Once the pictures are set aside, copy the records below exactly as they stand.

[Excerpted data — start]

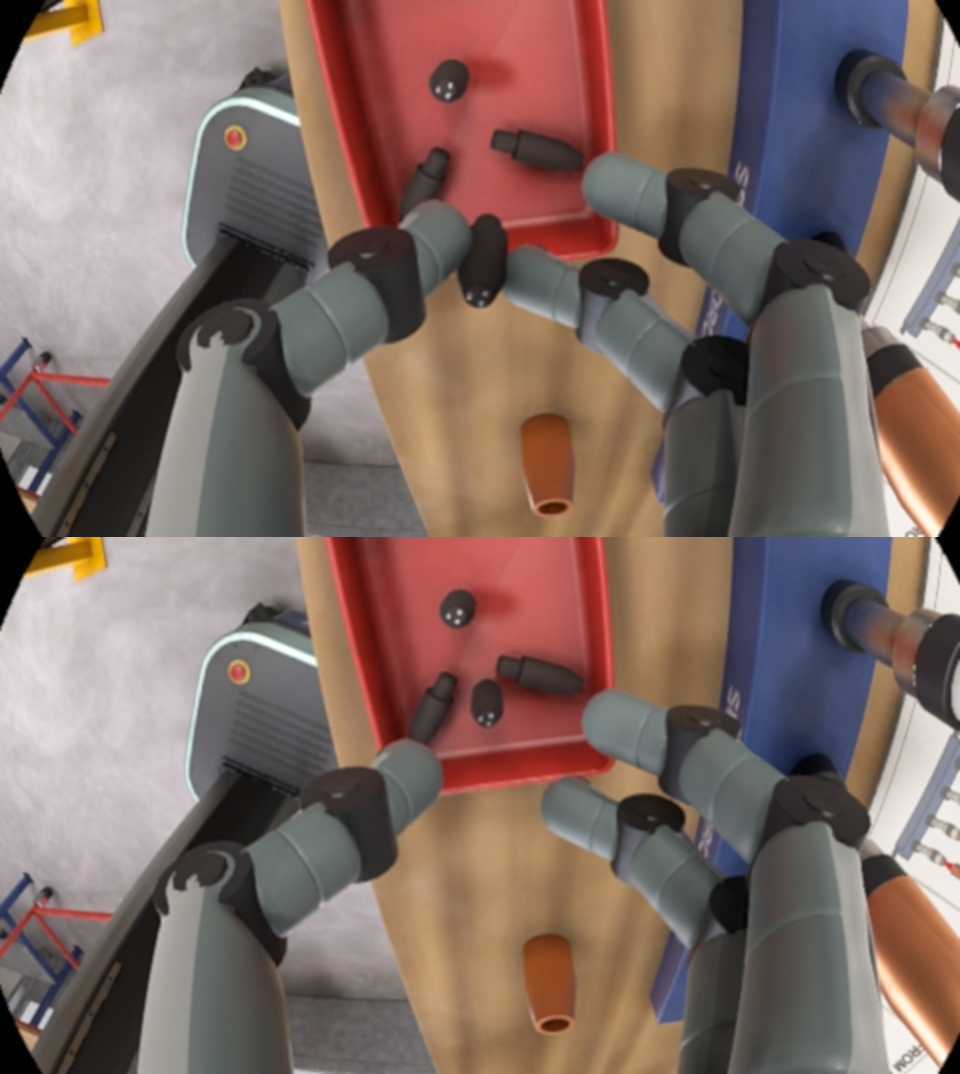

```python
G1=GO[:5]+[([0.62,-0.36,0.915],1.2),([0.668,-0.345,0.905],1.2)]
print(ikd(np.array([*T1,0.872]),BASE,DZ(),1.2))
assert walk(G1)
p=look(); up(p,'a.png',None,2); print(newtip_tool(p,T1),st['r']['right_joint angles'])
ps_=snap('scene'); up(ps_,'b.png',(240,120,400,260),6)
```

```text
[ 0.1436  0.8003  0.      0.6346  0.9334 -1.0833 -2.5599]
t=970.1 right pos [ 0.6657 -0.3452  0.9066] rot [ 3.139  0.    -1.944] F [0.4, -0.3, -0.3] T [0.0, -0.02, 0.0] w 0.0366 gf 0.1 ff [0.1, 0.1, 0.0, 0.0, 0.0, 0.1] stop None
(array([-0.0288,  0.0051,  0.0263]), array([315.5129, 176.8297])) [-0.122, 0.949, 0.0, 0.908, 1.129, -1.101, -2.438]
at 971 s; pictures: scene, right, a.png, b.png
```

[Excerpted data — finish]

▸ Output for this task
```python
G1=GO[:5]+[([0.62,-0.36,0.915],1.2),([0.668,-0.345,0.905],1.2)]
print(ikd(np.array([*T1,0.872]),BASE,DZ(),1.2))
assert walk(G1)
p=look(); up(p,'a.png',None,2); print(newtip_tool(p,T1),st['r']['right_joint angles'])
ps_=snap('scene'); up(ps_,'b.png',(240,120,400,260),6)
```

```text
[ 0.1436  0.8003  0.      0.6346  0.9334 -1.0833 -2.5599]
t=970.1 right pos [ 0.6657 -0.3452  0.9066] rot [ 3.139  0.    -1.944] F [0.4, -0.3, -0.3] T [0.0, -0.02, 0.0] w 0.0366 gf 0.1 ff [0.1, 0.1, 0.0, 0.0, 0.0, 0.1] stop None
(array([-0.0288,  0.0051,  0.0263]), array([315.5129, 176.8297])) [-0.122, 0.949, 0.0, 0.908, 1.129, -1.101, -2.438]
at 971 s; pictures: scene, right, a.png, b.png
```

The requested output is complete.